Introducing Native Web

A tiny library for simple web components.

Antoine B.
4 min readJan 26, 2021
Native Web

There are many popular web app frameworks out there. But if you’re building a website, like a blog, a portfolio or a company site, where do you start these days?

The cost

Most people will go with one of these big frameworks. One they are comfortable with. But at what cost? It might cost you slower load times with all these kB added to your pages for features you won’t use. And it might add complexity where you don’t need, with these pages and pages of documentation you’ll have to learn, especially if you are starting out.

Vanilla

So vanilla HTML, CSS and JS, is it then? Yes and no. One thing that most of these frameworks have in common, and for good reasons, is a component-based architecture. No matter how big or small your project is, splitting your code into reusable components is always a good idea for maintainability. There is a way to incorporate encapsulated styles and scripts natively in components, and it’s supported in all modern browsers right now.

Web Components

Web Components are the primitive that we need and can use for a cost of 0kB. The problem with Web Components is that they are not the most user friendly, they require too much boilerplate code, and you’ll definitely miss some features from your favourite frameworks.

Native Web

Introducing Native Web.

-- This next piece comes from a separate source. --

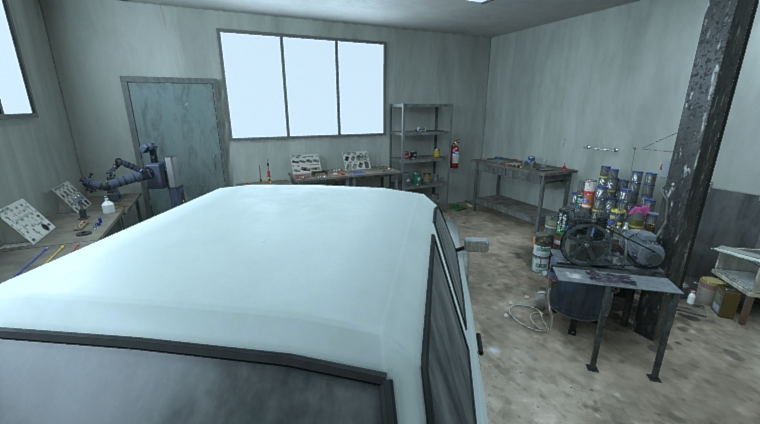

It brings all the basic features you’ll need, reduces boilerplate code and simplifies the use of Web Components. All in the smallest footprint possible. It’s the minimum viable library.

1kB gzipped

Start

All it takes is one command to get started. It initializes a starter with build tools and base files. It uses the extremely fast bundler, esbuild. But of course, you can also add it to an existing project by importing it from npm.

npm init nativeweb

Decorators

At its core, Native Web uses decorators. It’s an upcoming JavaScript spec that can be used right now with Babel’s decorators proposal. You’ll need it in your project, but it’s already included in the starter. With Babel included, you also have the benefit of being able to use the latest JavaScript syntax and any other proposals.

Features

The decorators in Native Web simplifies component definition, adding styles, attribute properties, event listeners, custom external events and query selectors.

Events

The @event decorator is particularly interesting because it enables multiple features and is different than what you generally see. Events are easily visible at the top of your component. Not scattered everywhere in your “HTML” like we generally see these days. They can be component events, child element events and external component events. They reduce duplication. Instead of inlining the event name and function on every element that needs it, Native Web uses a simple tag @name to link the event to the declaration at the top, and they’re grouped by event type.

External events

The @customEvent decorator creates namespaced global events. You can listen to other components dispatched custom events by specifying the component name in the event decorator. These events are automatically destroyed when the component is disconnected.

Styles

Styles can live within your component file or in an external .css.js file. They are shared between component instances with Constructable Stylesheets. It can be a single tagged template literal or an array of them to import global styles and settings. Postcss is included in the starter to enable the latest and future CSS specs, like nesting and custom media.

Diffing

One thing that is not included in Native Web is some kind of virtual DOM or diffing. It can be helpful for an app where multiple parts need updating on state changes. But for most websites, it adds a lot of weight for not much use. It’s also a completely different mental model to learn and apply across your site. It can add complexity when you don’t need it. With Native Web, you simply have query selectors scoped to your components and global namespaced events.

Lifecycle

One similar thing you can do natively with Web Components is to watch for attribute changes. You can update parts of your component or rerender it completely with this.update(). In Native Web, all Web Components lifecycle methods can be used without the word callback in the name and without the need of super. For simplicity’s sake.

Next

This is only the first version of the library and the starter. There is much more to come. Next will be styleless base components. Stay tuned. In all, the goal is to release a complete toolbox of simple tools for building fast websites.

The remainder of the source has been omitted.